Howard Spector is the president of Ashley Entertainment, a Washington, D.C.-based event-planning firm. In 1995, he happened to walk by Boston’s Faneuil Hall, where the Hullabahoos (on their annual road trip, Fall Roll) were busking. Howard bought a CD, said he was interested in hiring the B’hoos, and handed a business card to John Stanzione, then the music director of the group. “Like most people we met who said they were somebody, ” Stanzione recalls, “we never expected to hear from him again.” But Howard did call, with a gig no less: He wanted the Hullabahoos to perform at Burger King’s annual corporate Christmas party in Miami. He offered airfare, accommodations, not to mention all the Burger King one could eat. Stanzione details his thought process: “You want to fly us to South Beach in the middle of finals and pay for us to eat and drink?” Stanzione pushed his luck. He told Howard they’d love to do the gig, but he’d need to fly in some “key alumni” to help out. Howard consented and the deal was done. Just out of curiosity, Stanzione said to Howard, who did the Burger King gig last year? “Bill Cosby,” Howard said. Stanzione wrote letters to relevant professors asking if the Hullabahoos could schedule make-up exams.

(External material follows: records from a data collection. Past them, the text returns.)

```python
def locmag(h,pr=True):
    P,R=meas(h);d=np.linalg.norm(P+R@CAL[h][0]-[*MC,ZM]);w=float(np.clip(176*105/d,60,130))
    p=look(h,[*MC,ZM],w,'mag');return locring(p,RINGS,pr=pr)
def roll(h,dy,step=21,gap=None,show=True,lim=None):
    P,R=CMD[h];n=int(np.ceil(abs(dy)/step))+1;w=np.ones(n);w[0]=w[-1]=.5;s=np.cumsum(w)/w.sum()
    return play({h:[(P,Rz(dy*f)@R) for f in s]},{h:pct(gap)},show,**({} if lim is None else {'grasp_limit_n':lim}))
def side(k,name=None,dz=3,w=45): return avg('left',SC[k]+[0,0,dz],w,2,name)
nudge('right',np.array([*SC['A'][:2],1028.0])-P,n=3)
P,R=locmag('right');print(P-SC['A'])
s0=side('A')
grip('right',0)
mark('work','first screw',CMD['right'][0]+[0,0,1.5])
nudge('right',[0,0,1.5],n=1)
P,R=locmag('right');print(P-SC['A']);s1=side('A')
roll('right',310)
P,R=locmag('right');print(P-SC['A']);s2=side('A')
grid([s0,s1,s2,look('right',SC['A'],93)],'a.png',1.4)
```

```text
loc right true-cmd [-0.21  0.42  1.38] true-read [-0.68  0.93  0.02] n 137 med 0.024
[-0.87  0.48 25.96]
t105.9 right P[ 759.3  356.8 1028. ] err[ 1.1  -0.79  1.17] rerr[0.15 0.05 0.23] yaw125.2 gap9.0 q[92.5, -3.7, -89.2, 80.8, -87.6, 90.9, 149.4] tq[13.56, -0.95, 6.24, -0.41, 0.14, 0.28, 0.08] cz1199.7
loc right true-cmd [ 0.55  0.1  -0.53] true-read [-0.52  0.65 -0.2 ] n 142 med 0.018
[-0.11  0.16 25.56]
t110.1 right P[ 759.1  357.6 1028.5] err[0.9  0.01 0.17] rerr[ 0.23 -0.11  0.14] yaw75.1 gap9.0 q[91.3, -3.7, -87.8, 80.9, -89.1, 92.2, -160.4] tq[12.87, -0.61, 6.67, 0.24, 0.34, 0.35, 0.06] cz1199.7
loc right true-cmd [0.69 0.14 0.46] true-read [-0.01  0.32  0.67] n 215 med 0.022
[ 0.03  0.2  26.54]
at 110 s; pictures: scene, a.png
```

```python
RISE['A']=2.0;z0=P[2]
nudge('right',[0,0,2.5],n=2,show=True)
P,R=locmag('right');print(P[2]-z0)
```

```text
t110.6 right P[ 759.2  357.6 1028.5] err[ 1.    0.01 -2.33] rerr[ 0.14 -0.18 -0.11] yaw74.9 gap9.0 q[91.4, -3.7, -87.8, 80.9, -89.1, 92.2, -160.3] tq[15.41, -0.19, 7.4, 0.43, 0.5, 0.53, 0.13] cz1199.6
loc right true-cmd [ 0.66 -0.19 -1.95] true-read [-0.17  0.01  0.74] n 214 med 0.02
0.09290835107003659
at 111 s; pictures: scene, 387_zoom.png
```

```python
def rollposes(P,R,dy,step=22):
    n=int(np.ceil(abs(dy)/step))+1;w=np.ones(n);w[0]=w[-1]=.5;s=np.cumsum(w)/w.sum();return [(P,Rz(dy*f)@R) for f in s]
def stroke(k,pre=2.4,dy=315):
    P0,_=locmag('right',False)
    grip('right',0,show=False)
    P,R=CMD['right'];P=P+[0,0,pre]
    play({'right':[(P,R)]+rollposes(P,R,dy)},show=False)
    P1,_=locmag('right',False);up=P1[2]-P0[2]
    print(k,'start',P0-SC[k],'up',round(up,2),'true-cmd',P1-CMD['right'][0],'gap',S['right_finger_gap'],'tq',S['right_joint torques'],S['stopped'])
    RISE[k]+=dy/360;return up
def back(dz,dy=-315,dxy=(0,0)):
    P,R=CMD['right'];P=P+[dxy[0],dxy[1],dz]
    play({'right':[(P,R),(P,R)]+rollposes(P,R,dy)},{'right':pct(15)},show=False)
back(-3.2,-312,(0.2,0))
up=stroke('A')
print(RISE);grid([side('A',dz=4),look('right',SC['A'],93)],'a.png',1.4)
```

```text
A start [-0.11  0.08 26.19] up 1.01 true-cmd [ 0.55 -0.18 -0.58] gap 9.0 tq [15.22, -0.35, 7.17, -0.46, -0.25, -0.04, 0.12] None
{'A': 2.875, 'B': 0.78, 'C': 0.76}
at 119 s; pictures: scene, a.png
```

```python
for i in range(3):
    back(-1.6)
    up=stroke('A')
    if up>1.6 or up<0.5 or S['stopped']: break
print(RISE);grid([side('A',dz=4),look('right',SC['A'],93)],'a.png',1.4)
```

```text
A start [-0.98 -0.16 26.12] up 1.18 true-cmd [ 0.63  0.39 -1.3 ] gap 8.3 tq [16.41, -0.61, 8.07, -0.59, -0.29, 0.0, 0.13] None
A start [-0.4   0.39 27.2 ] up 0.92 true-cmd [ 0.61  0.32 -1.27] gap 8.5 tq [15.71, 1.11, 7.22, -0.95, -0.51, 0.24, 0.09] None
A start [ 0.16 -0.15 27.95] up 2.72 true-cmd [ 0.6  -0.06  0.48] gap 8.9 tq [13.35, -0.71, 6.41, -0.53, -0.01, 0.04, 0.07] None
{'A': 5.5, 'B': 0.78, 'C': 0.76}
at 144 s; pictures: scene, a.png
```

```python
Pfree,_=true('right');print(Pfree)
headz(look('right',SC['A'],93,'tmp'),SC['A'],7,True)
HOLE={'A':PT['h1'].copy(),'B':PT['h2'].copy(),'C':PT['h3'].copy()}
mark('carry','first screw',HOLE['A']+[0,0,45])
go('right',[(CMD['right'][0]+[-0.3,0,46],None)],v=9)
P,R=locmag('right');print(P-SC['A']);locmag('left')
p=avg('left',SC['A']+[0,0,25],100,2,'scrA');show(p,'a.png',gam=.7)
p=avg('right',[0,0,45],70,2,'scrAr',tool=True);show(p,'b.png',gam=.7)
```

It was likely the most lucrative gig in the short history of the Hullabahoos. But it came with its own unique demands. Howard wanted the Hullabahoos to learn the Burger King jingle. And so John Stanzione arranged “Aren’t You Hungry for Burger King Now?” the one that went “Aren’t You Hungry? Aren’t you hungry for Burger King now?” An hour before showtime, the Hullabahoos ran through their set for Howard. “I meant the other jingle!” Howard said. “Hold the pickles, hold the lettuce, special orders don’t upset us.” So Stanzione and Nick Geisinger (who’d flown in from Chicago) threw together a Burger King medley, which the B’hoos learned on the spot. Not surprisingly, the executives loved it. “Particularly the lady in marketing,” Stanzione says. “The woman who came up with the idea for the New Fries.”